Fersen was looking at me. The pistol was still pressed to my son's temple, but his eyes were locked on mine, trying to gauge if I was bluffing.

He didn't see the shadow behind him.

The glass doors of the balcony shattered outward.

Marie Antoinette didn't scream. She didn't hesitate.

She swung a heavy silver candelabra with both hands, like a woodcutter swinging an axe.

CRACK.

It connected with the back of Fersen's head.

The sound was sickeningly loud.

Fersen crumpled forward. The pistol discharged into the stone railing—BANG—sending chips of marble flying.

The Dauphin screamed and dropped to the floor, covering his head.

Fersen fell to his knees, stunned, blood pouring from his scalp. He tried to turn, to raise his gun again.

Marie didn't stop.

She hit him again. And again.

She wasn't the Queen of France in that moment. She was a lioness defending her cub. She was pure, primal violence.

"NOW!" I screamed.

The spell broke.

"CHARGE!" Danton roared.

The mob surged forward. They didn't need ladders. They climbed the trellises. They smashed through the lower doors.

The Swiss Guards, seeing their commander down and the Queen attacking him, threw down their weapons. They weren't going to shoot the woman they had sworn to protect.

I ran.

I sprinted through the main doors, up the grand staircase. My boots slipped on the polished marble.

I could hear the fighting in the salon above.

I burst into the room.

It was chaos. The velvet curtains were torn down. Furniture was overturned.

In the center of the room, Fersen was on his back. He was trying to crawl away. His face was a mask of blood.

Marie stood over him, heaving, the bent candelabra still clutched in her hand. Her black dress was torn. Her hair was wild.

She looked at me as I entered. Her eyes were wide, dilated with adrenaline.

"Papa!"

Louis-Charles scrambled out from under a table.
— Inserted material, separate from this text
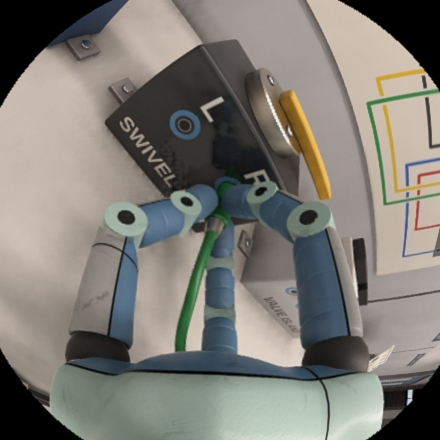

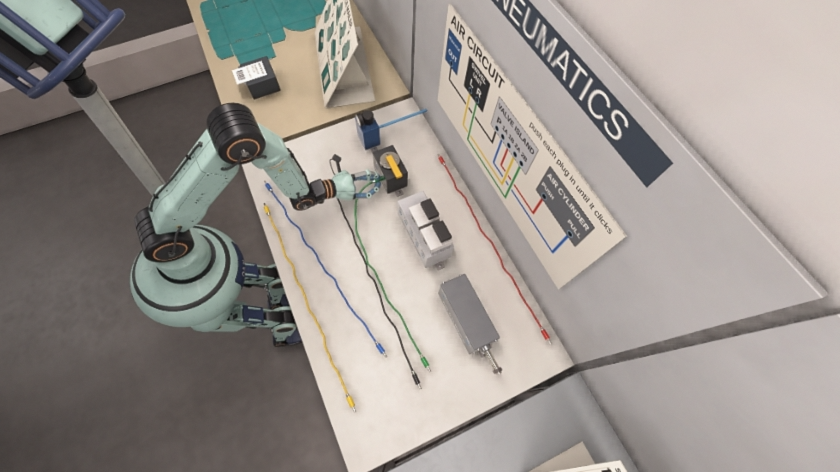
I dropped to my knees and caught him. He buried his face in my coat, sobbing.

I held him tight. I checked him for blood. He was shaking, but whole.

I looked up at Marie.

She dropped the candelabra. It clattered on the floor.
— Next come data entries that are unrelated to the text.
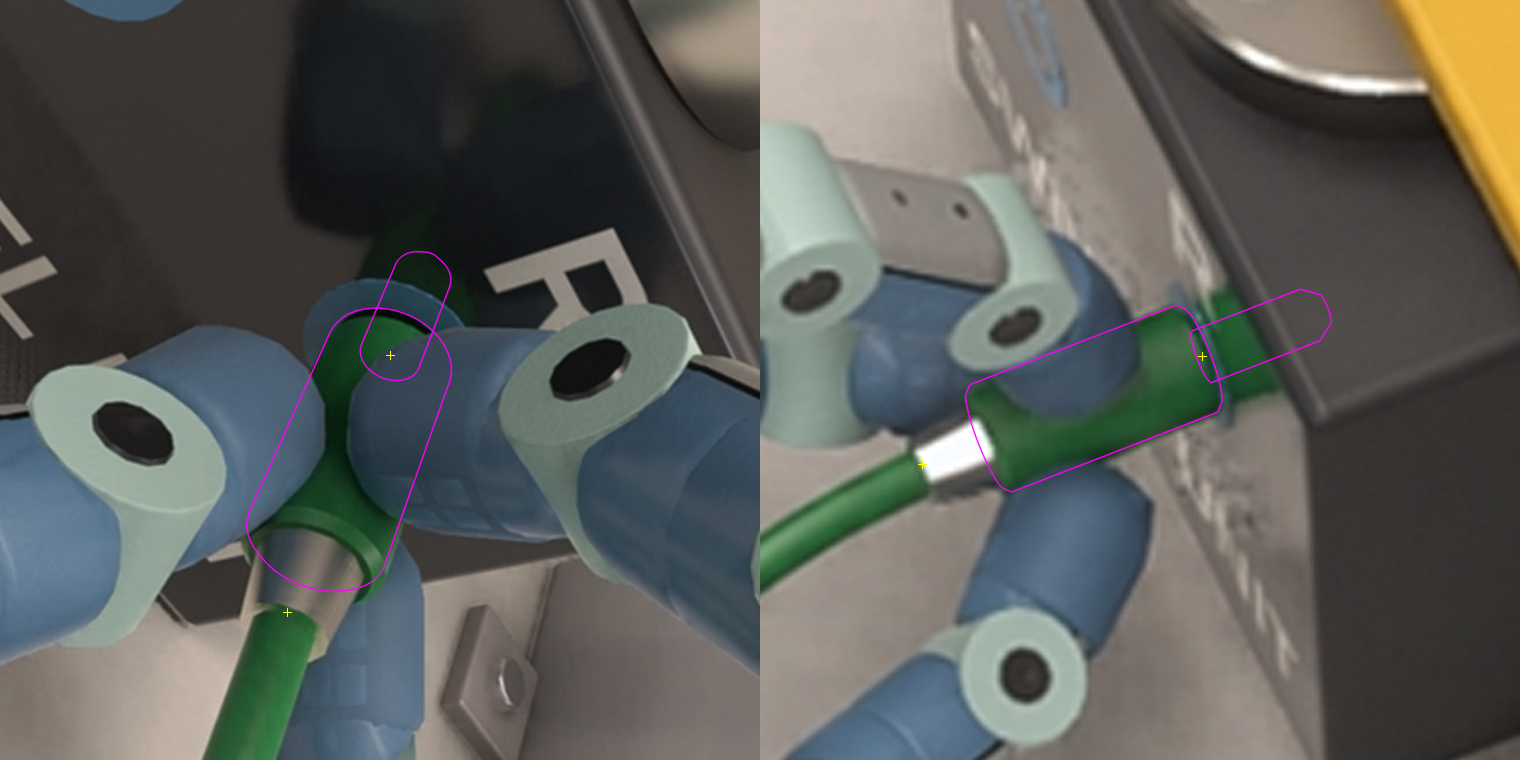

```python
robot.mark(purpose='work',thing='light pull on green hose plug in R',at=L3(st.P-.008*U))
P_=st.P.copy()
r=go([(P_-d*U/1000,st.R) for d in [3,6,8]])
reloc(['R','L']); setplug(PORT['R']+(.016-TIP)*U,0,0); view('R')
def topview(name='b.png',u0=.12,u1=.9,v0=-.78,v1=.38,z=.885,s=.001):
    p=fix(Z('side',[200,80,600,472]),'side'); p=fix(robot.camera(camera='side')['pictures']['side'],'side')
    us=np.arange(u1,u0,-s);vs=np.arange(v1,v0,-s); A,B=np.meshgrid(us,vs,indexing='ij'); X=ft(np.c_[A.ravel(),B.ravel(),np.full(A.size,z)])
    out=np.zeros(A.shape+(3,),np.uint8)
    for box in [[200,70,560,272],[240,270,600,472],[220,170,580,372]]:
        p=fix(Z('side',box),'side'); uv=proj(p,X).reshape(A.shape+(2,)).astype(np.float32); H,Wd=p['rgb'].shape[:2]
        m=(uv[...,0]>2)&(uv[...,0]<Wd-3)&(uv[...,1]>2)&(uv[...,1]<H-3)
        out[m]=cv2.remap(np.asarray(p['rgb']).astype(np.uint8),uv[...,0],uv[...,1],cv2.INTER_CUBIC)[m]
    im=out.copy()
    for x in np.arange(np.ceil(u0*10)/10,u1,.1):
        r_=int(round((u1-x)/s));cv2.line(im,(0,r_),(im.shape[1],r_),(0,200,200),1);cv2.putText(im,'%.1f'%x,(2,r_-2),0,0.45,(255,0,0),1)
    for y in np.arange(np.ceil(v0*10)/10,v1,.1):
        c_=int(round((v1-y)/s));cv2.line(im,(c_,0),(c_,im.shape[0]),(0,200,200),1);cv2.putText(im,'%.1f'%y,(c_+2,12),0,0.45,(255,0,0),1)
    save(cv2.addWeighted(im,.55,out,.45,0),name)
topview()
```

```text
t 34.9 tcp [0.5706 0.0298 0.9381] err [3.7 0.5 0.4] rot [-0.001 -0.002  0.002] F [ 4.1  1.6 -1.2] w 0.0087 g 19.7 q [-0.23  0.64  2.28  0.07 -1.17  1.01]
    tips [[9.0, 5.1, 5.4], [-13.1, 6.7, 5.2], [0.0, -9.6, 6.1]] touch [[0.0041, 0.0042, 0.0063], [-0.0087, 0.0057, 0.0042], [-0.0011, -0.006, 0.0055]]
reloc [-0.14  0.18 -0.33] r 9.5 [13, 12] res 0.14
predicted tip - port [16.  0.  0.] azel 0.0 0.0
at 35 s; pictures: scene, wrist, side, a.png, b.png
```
"You brought a mob," she whispered. "To our home."

"He had a gun to his head," I said, breathless.

"Because you cornered him!" she cried. "You drove him to this!"

Danton stomped into the room, followed by four of his biggest men. They were breathing hard, their pikes dripping.

Danton saw Fersen on the floor.

He didn't ask for orders. He didn't hesitate.

He walked over to the Count.

Fersen looked up. He tried to speak. "I... I only..."

Danton pulled a pistol from his belt.

"For the Republic," Danton growled.

BOOM.

He shot Fersen in the face. Point blank.

The sound was deafening in the enclosed room.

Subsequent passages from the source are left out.